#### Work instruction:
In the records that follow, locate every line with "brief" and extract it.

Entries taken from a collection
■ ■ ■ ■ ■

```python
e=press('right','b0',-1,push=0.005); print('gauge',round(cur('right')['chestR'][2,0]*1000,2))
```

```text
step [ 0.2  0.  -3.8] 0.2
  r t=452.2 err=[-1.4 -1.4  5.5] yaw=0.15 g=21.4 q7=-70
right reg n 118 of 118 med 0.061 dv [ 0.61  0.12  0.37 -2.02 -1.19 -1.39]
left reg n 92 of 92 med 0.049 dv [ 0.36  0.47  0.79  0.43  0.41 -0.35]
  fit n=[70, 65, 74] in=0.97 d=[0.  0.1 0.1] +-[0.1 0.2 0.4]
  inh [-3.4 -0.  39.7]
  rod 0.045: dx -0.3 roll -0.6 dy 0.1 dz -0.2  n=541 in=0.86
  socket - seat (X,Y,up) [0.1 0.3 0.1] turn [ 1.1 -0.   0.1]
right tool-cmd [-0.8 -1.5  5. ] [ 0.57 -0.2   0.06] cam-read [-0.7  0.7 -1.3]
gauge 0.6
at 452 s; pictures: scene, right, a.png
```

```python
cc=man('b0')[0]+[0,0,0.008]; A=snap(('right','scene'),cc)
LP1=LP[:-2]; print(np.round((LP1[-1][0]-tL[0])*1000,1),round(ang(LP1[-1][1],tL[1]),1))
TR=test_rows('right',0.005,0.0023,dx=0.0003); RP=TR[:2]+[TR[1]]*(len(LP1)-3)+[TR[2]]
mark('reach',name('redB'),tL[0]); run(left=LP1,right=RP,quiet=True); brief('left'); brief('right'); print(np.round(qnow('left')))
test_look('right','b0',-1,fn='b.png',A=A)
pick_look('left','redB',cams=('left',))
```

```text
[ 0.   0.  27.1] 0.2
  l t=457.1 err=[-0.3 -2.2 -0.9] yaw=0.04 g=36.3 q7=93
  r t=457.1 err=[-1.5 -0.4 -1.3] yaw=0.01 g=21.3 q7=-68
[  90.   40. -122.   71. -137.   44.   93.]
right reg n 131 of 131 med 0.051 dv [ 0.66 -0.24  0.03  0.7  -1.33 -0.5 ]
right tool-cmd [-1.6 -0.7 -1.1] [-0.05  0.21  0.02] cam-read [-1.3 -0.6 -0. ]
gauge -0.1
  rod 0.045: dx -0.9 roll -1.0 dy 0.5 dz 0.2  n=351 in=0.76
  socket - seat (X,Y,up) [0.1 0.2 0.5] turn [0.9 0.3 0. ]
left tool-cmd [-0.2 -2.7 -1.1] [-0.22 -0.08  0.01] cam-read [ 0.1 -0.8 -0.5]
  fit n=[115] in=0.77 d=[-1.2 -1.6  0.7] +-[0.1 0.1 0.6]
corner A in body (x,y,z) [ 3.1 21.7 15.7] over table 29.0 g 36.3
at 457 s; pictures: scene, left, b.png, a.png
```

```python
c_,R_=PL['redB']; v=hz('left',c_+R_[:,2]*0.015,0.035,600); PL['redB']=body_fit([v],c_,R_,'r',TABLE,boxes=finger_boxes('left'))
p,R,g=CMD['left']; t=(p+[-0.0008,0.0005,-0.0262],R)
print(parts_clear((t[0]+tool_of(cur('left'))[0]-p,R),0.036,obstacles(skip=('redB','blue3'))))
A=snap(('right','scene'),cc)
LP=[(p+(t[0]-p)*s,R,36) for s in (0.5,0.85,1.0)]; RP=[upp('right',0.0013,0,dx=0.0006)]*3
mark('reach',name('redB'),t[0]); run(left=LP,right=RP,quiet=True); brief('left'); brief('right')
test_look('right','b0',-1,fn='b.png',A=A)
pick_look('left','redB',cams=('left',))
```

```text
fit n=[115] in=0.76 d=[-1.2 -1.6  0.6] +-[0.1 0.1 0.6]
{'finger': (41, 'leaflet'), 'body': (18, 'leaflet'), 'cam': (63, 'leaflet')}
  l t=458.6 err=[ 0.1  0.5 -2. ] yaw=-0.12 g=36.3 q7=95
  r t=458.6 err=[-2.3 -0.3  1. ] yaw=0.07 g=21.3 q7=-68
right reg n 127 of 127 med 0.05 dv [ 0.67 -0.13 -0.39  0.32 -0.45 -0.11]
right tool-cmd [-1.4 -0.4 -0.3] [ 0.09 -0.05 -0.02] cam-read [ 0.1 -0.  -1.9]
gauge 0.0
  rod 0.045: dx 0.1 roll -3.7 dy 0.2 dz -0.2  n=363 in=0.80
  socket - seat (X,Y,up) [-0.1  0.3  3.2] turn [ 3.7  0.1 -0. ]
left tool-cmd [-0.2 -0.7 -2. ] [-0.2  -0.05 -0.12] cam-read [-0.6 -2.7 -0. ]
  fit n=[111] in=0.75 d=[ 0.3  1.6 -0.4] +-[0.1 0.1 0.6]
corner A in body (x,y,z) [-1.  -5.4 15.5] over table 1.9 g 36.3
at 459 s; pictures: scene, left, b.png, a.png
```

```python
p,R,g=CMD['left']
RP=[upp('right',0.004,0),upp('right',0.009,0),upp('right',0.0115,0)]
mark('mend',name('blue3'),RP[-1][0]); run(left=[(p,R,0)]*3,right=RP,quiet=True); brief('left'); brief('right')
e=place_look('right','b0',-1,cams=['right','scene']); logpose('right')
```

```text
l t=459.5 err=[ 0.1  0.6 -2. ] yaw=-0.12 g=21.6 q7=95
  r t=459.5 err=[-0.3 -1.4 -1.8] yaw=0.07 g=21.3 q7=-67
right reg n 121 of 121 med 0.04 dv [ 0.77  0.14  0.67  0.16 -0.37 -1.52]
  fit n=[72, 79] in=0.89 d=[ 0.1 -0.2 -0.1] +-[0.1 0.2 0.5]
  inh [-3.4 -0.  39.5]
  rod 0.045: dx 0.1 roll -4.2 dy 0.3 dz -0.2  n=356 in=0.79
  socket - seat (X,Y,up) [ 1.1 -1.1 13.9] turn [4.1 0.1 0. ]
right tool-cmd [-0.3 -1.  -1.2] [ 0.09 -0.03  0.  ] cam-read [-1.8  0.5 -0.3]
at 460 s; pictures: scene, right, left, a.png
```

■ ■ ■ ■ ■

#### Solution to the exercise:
mark('reach',name('redB'),tL[0]); run(left=LP1,right=RP,quiet=True); brief('left'); brief('right'); print(np.round(qnow('left')))
mark('reach',name('redB'),t[0]); run(left=LP,right=RP,quiet=True); brief('left'); brief('right')
mark('mend',name('blue3'),RP[-1][0]); run(left=[(p,R,0)]*3,right=RP,quiet=True); brief('left'); brief('right')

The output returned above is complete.